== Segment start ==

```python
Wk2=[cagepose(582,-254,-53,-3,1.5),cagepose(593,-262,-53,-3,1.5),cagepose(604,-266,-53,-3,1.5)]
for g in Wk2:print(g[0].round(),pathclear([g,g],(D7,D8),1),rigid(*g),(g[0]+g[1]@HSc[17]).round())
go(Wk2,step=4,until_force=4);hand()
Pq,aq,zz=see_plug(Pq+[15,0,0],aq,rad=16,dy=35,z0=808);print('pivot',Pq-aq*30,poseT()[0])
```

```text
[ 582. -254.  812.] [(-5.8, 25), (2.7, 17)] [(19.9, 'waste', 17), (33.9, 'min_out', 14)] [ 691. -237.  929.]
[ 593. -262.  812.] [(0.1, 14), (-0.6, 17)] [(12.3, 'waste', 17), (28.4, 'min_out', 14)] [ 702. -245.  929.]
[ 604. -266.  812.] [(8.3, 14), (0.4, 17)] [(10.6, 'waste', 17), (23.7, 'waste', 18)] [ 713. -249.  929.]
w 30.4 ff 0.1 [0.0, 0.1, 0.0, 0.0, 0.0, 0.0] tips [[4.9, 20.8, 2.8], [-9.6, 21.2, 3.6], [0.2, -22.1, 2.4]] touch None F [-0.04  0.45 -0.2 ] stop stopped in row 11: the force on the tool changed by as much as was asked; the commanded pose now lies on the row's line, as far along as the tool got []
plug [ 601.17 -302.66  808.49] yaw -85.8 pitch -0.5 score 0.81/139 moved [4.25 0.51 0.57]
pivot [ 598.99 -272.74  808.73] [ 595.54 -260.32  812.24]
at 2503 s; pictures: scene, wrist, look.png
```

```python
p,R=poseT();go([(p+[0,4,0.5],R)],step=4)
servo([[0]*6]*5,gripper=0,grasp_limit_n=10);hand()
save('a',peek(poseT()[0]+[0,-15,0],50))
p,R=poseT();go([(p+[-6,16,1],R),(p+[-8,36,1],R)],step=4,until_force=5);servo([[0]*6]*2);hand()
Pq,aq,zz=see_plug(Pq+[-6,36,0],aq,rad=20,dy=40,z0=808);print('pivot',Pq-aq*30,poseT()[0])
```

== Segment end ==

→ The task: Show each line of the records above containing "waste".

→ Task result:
[ 582. -254.  812.] [(-5.8, 25), (2.7, 17)] [(19.9, 'waste', 17), (33.9, 'min_out', 14)] [ 691. -237.  929.]
[ 593. -262.  812.] [(0.1, 14), (-0.6, 17)] [(12.3, 'waste', 17), (28.4, 'min_out', 14)] [ 702. -245.  929.]
[ 604. -266.  812.] [(8.3, 14), (0.4, 17)] [(10.6, 'waste', 17), (23.7, 'waste', 18)] [ 713. -249.  929.]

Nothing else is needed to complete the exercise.